Accéder directement au contenu

Politiques publiques : vers une évaluation bien trop aléatoire

Politiques publiques : vers une évaluation bien trop aléatoire

22 juin 2018

Un colloque à l’Assemblée nationale, qui ne respecte ni la diversité politique ni la pluralité scientifique, pourrait encourager la mise en place d’une méthode « randomisée » qui a déjà montré ses limites.

Tribune publiée dans Libération, le 20 juin 2018

L’après-midi du 28 juin, l’Assemblée nationale accueillera le Printemps de l’évaluation, un colloque consacré à « l’évaluation des politiques publiques ». Il répond à la volonté des parlementaires de s’informer afin de remplir au mieux la mission d’évaluation qui leur est confiée par l’article 24 de la Constitution. Au-delà, cette rencontre peut préfigurer la mise en place en France d’une unité d’évaluation comparable aux Nudge Units mises en place au Royaume-Uni en 2010 et aux Etats-Unis en 2013. Si cette initiative des parlementaires est louable, elle pose cependant question, à plusieurs titres.

PUBLICITÉ

inRead invented by Teads
Le premier concerne l’absence de pluralisme, tant scientifique que politique. La majorité présidentielle occupera une large place dans l’animation de la conférence du 28 juin, avec quatre députés LREM et un député Modem. L’opposition n’y apparaîtra qu’à travers un seul député LR et une députée socialiste. Il est d’usage, dans les rencontres dites « scientifiques », qu’une diversité de points de vue de chercheurs spécialistes d’un domaine s’exprime. La connaissance progresse par confrontation de points de vue. Dans une réunion de ce type, généralement, chaque présentation est suivie d’une analyse critique par un discutant. Le but n’est pas d’aboutir à un consensus mais de saisir les limites liées aux hypothèses mobilisées et modes de traitement et d’extraction des données. Mais cette pluralité scientifique sera peu représentée parmi les universitaires qui interviendront lors de ce Printemps de l’évaluation. Dans cette journée, point d’exposés contradictoires signalant les avantages mais aussi les limites des propositions qui seront faites.
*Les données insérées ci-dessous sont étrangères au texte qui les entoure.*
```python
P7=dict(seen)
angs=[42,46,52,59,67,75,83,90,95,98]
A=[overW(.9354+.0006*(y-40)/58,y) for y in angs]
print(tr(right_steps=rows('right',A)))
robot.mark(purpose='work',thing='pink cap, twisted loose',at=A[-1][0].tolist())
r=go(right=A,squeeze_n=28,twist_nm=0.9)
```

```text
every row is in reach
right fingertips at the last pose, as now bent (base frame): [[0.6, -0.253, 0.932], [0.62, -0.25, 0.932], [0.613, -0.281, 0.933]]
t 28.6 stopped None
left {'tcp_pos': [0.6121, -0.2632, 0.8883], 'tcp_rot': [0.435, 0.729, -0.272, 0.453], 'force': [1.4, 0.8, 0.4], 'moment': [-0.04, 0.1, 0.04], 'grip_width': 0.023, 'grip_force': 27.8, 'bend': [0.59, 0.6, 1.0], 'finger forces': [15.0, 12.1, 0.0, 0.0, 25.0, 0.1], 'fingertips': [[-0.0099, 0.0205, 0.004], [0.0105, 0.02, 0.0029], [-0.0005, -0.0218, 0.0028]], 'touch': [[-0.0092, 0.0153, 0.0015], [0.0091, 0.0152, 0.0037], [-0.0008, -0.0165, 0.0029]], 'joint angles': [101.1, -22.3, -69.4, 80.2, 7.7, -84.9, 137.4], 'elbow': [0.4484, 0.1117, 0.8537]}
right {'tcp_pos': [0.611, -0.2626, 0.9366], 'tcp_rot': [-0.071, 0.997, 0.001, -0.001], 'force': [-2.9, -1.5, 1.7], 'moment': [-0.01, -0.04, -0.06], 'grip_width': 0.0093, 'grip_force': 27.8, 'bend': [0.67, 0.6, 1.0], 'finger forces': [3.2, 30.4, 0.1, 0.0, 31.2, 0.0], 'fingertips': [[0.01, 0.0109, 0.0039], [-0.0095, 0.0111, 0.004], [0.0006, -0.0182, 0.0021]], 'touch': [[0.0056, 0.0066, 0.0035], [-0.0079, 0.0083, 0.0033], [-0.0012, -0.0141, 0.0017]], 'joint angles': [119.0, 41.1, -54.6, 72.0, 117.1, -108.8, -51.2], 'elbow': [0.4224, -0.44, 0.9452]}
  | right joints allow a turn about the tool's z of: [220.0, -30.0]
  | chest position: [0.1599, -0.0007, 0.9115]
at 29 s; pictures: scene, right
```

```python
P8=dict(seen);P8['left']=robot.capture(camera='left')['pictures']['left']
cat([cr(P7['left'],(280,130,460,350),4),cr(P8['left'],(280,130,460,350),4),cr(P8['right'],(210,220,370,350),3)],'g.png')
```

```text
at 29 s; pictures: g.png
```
Un laboratoire, le J-PAL, et la méthode qu’il promeut occuperont le devant de la scène. Un grand nombre des présentations faites par des académiques le sera par des chercheurs affiliés à cet organisme ou proches de lui. Il a d’ailleurs dominé la préparation de la rencontre, comme la composition de son comité scientifique. En son sein, deux membres sur trois sont associés au J-PAL, alors que le 3e est fondateur et directeur de l’Institut des politiques publiques (IPP), une institution collaborant avec ce même laboratoire. La directrice du J-PAL introduira longuement la conférence. Or, leurs préconisations sont fortement inspirées par un même courant de pensée : l’économie comportementale et le paternalisme « nudge » consistant à aiguiller les individus vers ce que des experts estiment être les « bonnes » conduites individuelles.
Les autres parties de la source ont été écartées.